By banning screenshots, Quibi is doing its best to stop users from talking about Quibi shows at all

  • Earlier this week, a Twitter user went viral with more than 1 million views by using one phone to film another phone showing Rachel Brosnahan with a golden arm from Sam Raimi's Quibi series 50 States of Fright. He had to use two phones because Quibi makes it difficult for its content to be shared and spread by social media. As Kathryn VanArendonk points out, "Quibi’s shows are perfect for stupid memes and social sharing," which makes the shortform streaming service's ban all the more perplexing. "Screenshots, memes, GIFs, and other small excerpts are essentially forms of quotation," says VanArendonk. "They act as shareable pieces of larger works, sometimes with the goal of illuminating the work they come from, but often getting cut away from their original contexts, sent out into the world to stand on their own and gather their own meanings. GIFs are the most common out-of-context excerpts of longer video works, so expressive and self-sufficient that they can communicate an idea without carrying along any of their original framework. Screenshots can function the same way, often speaking more toward the context in which they’re being deployed than referencing the original work. They become their own form of language, but as they circulate and accrete new meanings, they also make the images, reactions, stories, and personalities from the original work more familiar, more of a bedrock part of cultural discourse.
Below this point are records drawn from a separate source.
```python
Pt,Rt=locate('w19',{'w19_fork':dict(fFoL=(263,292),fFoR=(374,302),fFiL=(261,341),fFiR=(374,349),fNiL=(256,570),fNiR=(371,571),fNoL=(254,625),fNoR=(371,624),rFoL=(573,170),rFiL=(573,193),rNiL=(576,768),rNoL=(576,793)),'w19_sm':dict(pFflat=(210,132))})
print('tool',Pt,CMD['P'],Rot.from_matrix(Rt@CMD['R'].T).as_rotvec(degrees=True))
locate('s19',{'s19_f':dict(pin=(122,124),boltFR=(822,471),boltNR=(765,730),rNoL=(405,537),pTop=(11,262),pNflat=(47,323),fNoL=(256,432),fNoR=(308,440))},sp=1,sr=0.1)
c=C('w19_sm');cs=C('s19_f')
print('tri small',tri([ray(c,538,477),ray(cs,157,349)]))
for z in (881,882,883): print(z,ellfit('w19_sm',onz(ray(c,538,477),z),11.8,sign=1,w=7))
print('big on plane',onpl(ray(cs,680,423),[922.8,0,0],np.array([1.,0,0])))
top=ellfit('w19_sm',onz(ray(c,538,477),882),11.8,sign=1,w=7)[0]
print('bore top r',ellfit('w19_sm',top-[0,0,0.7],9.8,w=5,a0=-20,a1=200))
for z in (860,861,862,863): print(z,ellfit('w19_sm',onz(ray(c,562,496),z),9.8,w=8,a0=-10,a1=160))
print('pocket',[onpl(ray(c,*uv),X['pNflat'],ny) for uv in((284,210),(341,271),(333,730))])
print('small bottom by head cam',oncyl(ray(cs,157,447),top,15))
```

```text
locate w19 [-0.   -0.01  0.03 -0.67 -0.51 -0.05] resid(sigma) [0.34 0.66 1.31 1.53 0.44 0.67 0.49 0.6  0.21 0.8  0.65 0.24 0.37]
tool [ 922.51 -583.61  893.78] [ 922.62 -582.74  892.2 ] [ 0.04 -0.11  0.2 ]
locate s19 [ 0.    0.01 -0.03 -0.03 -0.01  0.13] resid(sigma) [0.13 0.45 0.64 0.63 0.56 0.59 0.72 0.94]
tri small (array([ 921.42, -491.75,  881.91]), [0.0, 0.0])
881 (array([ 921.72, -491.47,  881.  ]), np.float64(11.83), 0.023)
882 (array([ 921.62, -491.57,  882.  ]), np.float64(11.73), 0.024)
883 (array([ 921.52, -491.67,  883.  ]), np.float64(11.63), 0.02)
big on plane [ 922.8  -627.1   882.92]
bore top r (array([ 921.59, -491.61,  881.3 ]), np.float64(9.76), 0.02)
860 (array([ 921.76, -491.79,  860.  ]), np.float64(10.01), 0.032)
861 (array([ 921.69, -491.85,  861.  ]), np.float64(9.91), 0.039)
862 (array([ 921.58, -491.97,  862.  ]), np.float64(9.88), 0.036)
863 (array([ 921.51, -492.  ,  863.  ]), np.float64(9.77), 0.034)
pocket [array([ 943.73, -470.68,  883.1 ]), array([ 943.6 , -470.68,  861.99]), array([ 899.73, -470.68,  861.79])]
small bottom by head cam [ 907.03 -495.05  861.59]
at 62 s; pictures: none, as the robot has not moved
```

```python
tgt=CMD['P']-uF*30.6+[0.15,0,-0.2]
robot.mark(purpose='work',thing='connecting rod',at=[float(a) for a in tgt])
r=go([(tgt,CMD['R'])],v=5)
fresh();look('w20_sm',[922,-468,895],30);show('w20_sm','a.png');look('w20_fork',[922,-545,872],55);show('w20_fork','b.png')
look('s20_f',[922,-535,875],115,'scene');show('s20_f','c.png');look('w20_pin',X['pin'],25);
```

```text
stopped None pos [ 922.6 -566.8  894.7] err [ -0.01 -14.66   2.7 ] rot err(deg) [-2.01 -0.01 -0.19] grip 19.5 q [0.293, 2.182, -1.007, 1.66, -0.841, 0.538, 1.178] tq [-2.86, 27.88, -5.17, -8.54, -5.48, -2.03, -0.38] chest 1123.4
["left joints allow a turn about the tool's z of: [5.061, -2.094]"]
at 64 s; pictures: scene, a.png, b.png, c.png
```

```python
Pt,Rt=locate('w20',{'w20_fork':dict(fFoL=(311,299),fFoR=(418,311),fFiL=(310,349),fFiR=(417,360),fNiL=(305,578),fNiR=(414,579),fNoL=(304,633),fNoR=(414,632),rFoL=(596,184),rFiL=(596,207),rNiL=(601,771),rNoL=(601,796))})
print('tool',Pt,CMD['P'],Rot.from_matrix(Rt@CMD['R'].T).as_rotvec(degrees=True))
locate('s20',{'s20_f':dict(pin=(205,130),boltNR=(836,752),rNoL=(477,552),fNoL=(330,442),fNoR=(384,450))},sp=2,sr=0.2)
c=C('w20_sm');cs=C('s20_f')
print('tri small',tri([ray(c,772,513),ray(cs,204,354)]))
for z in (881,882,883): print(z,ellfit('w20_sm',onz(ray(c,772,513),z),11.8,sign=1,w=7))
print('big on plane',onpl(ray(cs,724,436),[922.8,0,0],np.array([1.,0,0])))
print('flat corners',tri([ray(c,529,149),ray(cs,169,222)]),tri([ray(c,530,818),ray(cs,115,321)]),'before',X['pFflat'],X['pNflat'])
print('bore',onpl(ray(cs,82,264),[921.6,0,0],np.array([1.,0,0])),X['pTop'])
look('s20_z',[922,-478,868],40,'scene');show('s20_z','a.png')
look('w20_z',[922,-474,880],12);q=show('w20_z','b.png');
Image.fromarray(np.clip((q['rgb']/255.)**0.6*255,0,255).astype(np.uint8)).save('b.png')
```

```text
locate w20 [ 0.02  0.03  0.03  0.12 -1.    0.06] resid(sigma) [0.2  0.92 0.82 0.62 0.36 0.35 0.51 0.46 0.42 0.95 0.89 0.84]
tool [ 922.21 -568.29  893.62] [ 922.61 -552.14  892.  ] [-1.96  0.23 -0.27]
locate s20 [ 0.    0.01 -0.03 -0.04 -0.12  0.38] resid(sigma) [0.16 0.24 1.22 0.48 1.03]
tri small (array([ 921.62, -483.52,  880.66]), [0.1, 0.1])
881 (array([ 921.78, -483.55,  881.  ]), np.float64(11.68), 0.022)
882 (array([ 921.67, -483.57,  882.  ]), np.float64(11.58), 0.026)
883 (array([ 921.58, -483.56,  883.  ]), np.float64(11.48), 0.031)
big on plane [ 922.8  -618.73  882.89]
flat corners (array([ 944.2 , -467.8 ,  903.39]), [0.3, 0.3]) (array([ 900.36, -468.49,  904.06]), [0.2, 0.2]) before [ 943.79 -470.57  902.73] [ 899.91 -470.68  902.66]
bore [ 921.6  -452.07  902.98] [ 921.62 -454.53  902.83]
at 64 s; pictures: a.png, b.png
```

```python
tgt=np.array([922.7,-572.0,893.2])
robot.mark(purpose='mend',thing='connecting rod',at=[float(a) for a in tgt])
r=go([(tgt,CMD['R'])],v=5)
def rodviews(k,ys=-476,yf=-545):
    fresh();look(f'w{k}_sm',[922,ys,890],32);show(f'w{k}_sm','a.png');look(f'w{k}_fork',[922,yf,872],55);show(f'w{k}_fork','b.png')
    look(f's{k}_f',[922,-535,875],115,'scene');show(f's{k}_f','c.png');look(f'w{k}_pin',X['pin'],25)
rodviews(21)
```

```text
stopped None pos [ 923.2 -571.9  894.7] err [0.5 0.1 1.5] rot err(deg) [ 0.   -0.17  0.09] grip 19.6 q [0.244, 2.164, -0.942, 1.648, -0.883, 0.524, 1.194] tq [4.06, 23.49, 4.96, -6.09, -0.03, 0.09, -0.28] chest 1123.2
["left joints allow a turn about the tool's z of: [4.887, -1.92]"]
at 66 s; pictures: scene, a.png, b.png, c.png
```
Carole Baskin’s 'Hey all you cool cats and kittens!' line quickly became a reference to Tiger King, for instance, but it’s also accrued its own implications separate from the show — it’s a weird greeting, an awkwardly mannered way to start speaking, a intro with just a touch of self-awareness and also not nearly enough social awareness...It’s still early for Quibi, and it’s too soon to know whether its billion-dollar bet on mobile-only video will pay off. But not being able to screenshot any of it makes the entire platform feel immediately less relevant and less interesting for the cultural conversation. Standing out among the crowd of video content is the whole ball game for new platforms. As my colleague Megh Wright put it, 'If I can’t screenshot a show, does it even exist?'" ALSO: Quibi has tumbled out of Apple's Top 50 free app download chart.